The dynamic message boards can be used to display traffic times, traffic advisories, unplanned incidents, maintenance or construction activities, or weather-advisories and alerts, Scott Bennett, the agency director, told commission members in a briefing last month.

The cameras can be used to observe traffic flows and verify incidents affecting traffic and can eventually be monitored from the traffic management center, he said. The radios are used to distribute more detailed information than can be displayed on dynamic message boards, including the cause of the traffic problem, possible alternate routes and expected lengths of delays.

The department also hopes to develop its cameras to the point where motorists will be able to view traffic on iDriveArkansas.com, the department's relatively new website geared toward motorists and traffic information. The cameras can currently only be viewed by department personnel. The new website, which features construction project locations and real-time traffic and weather, has already had 1.5 million visitors in less than a year of operation, according to Ort.

The traffic management center is in the early stages of development. Agency officials don't know yet where it will be built and suggest it could be built as part of a joint effort with another agency, such as the Arkansas State Police.

The department's intelligent transportation systems initiative also includes plans to deploy road weather information systems that will collect real-time weather information at strategic locations, Bennett said.

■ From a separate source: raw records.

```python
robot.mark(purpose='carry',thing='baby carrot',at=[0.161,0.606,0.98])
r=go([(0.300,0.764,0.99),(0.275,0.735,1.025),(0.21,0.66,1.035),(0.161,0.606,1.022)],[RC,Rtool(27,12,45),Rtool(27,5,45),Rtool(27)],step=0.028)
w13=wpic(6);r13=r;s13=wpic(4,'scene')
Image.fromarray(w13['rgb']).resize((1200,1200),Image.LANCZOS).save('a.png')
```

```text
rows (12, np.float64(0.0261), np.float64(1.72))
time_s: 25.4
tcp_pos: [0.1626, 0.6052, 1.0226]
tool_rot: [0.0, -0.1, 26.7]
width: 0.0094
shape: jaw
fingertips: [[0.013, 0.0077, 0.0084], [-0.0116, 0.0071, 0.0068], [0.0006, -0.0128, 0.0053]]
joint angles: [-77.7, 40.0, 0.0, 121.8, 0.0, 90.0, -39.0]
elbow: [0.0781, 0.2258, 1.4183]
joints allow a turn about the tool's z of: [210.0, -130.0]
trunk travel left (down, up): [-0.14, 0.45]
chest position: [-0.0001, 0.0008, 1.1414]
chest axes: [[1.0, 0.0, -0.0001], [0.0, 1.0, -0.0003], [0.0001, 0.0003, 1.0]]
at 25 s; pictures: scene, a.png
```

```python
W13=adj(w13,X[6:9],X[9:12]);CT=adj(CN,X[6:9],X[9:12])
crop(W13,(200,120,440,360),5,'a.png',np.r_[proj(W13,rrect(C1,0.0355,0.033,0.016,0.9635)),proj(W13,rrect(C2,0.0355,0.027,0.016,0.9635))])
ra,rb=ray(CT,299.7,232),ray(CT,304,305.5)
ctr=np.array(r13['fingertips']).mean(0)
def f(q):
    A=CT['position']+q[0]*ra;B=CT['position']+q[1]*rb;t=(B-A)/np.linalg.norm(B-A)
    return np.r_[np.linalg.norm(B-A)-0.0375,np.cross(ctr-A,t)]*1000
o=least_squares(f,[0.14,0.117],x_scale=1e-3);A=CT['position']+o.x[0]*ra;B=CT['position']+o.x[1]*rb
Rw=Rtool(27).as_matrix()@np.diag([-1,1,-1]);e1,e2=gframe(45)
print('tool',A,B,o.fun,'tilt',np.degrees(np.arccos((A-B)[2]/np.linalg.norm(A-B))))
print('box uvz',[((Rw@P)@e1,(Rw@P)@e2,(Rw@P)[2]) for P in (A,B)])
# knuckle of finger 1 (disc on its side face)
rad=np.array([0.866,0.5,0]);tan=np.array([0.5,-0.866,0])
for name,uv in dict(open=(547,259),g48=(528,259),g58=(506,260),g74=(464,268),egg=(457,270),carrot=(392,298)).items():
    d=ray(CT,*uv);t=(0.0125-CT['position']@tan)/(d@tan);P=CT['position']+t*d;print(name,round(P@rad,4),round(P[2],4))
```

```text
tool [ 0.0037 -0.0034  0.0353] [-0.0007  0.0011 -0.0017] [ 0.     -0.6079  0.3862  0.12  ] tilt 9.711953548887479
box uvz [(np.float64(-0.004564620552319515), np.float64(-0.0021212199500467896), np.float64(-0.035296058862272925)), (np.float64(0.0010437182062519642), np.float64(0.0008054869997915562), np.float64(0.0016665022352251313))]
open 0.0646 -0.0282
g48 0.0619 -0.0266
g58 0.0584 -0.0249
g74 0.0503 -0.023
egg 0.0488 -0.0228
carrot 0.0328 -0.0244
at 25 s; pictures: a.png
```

The systems could collect pavement surface temperate and conditions and other weather data that the department could use to deploy winter road treatments.

The state intelligent transportation systems comes as local agencies are developing their own architecture. Metroplan, the long-range transportation planning agency for central Arkansas, recently awarded grants totaling $4.5 million that agency officials say will use technology to optimize transportation systems already in place.

The bulk of the money -- nearly $4 million -- will be used to install adaptive traffic-signal systems that will enable the lights to automatically synchronize themselves after assessing traffic in real time and communicating with other traffic signals to keep traffic flowing more efficiently. The system will be installed on University Avenue in Little Rock; Maumelle Boulevard in North Little Rock, Maumelle and Pulaski County; Military Road in Benton; and Dave Ward Drive in Conway.

Additionally, a $600,000 grant will allow the Central Arkansas Transit Authority to provide real-time information on bus arrivals for riders who have cellphones. The system also will provide enhanced Web resources for more efficient online customer-trip planning. Passengers will have the capability to view exact bus locations, as well as enroll in a subscription-based service-alert system to keep passengers informed about their selected routes.

The project will include Wi-Fi access for passengers aboard CATA buses and hardware at the downtown Travel Center to display bus route arrival and location information.

Intelligent transportation systems are the wave of the future in the era of more austere transportation budgets, said Casey Covington, a transportation planner for Metroplan.

"Our plan emphasizes low-cost improvements," Covington said. "You can get better efficiency out of what you already have and improve traffic."